While due diligence primarily protects buyers, it is equally crucial for sellers during the sale of a business. Effective due diligence can facilitate a smoother transaction.  Identifying the key areas of due diligence specific to selling a dental practice, will help you anticipate the inquiries and requirements from potential buyers.

1. The Practice

As a seller, it’s essential to demonstrate that your practice complies with all statutory regulations from the General Dental Council (GDC) and data protection laws. Prepare and submit relevant documentation, including proof of registration with the Care Quality Commission (CQC) and your practice’s health and safety policy.

You should also provide a redacted list of current patients, an estimated stock value, and details of any complaints or pending legal issues. Transparency is critical; withholding information could harm negotiations or lead to legal disputes post-sale.

Additionally, buyers should receive signed financial accounts for the past three years and copies of any mortgages or charges related to the practice.

2. Goodwill

To establish the goodwill of your dental practice, provide a copy of your General Dental Services (GDS) or Personal Dental Services (PDS) contract with the NHS. Include relevant documents such as Business Services Authority (BSA) schedules, annual reviews, breach notices, vital signs reports, and other pertinent correspondence.
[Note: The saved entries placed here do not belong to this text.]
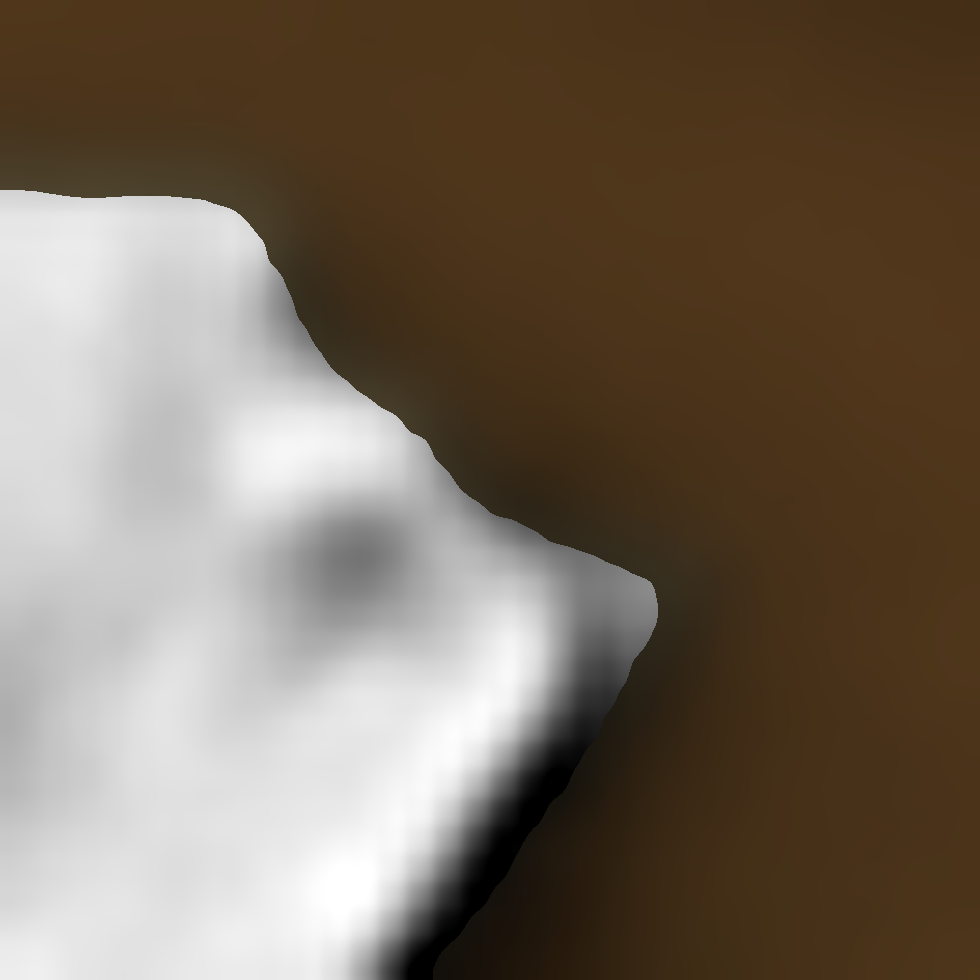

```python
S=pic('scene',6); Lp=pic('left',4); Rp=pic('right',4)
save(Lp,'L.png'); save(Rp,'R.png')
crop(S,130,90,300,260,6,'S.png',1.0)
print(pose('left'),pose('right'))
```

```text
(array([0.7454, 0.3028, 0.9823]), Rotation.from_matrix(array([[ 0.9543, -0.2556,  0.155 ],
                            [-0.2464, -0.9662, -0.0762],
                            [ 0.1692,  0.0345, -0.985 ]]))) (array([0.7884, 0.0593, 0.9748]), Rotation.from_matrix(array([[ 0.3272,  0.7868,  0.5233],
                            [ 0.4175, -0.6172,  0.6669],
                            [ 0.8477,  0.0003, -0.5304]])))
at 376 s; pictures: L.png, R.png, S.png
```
While it’s advisable to inform the buyer of your future practice plans, as this could impact goodwill, you are not obligated to disclose this information.

3. Employees

Your staff can significantly influence the sale, as their familiarity with patients contributes to the practice’s goodwill. Provide information on employment terms, PAYE and National Insurance contributions, and any disciplinary actions. Additionally, include proof of qualifications, GDC registration, and records of continuous professional development (CPD).

4. Contracts

Submitting copies of all relevant contracts is crucial to demonstrate regulatory compliance and ensure smooth operations post-sale. Alongside your GDS or PDS contract, provide copies of lease or tenancy agreements, commercial or service contracts, and waste disposal contracts.

5. Property and Equipment

Buyers will require comprehensive details about the property housing the practice. Include documentation proving tenancy or ownership, occupancy details, and a property boundary plan. Ensure you provide proof of planning permissions for dental practice use and disclose any easements or covenants.
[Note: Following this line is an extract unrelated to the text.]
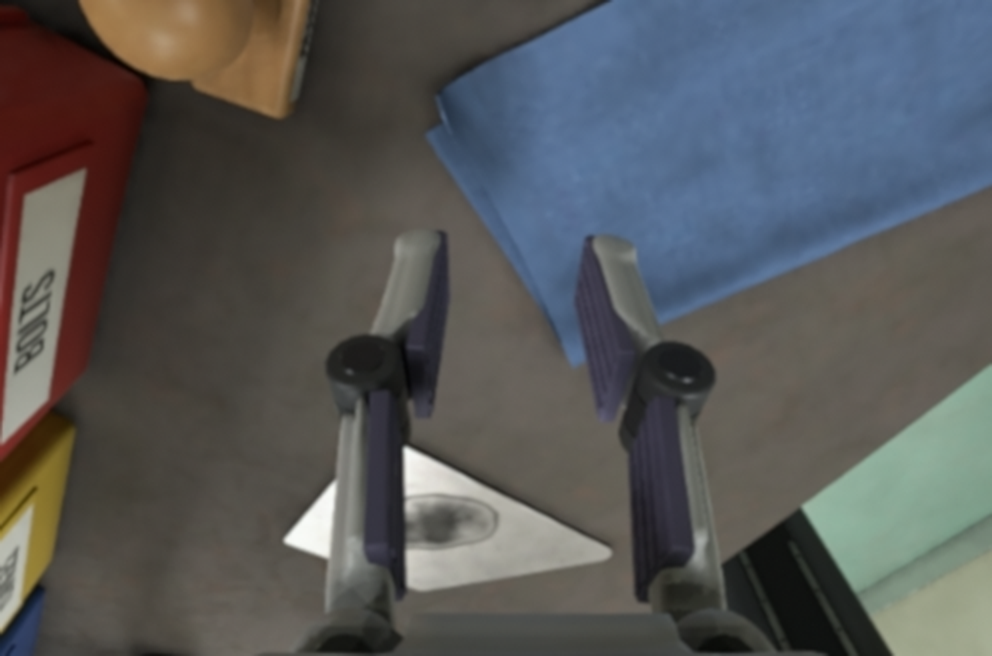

Showcase that the practice premises are in good, safe condition by submitting asbestos survey reports, fire and legionella risk assessments, and energy performance certificates, along with any other supporting documentation. It’s also important to demonstrate that the practice’s equipment is well-maintained, so include repair and maintenance records, and consider bringing in an appraiser for equipment valuations.
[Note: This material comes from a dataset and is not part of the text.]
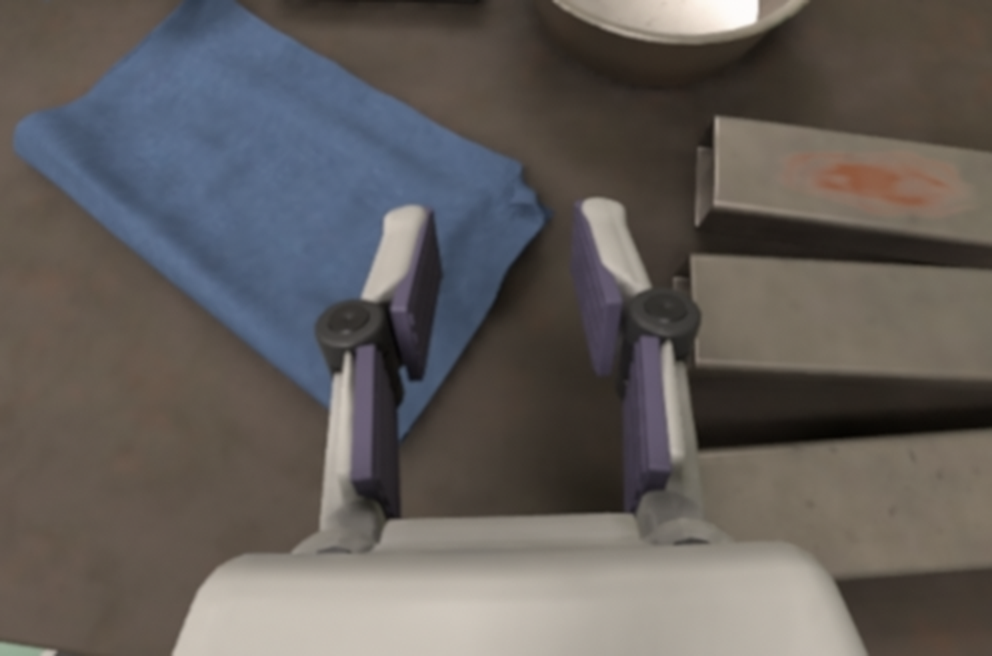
It’s important to note that if you are a seller who is a leasing a property through a third-party landlord, and you find yourself in a position where you need to extend the lease due to the deal, you mustn’t tip the landlord off that the extension is due to you selling the practice. Landlord’s can, in such circumstances, demand a premium for granting an extension – so be cautious.

By addressing these areas of due diligence, you can help ensure a successful sale of your dental practice while protecting your interests as a seller.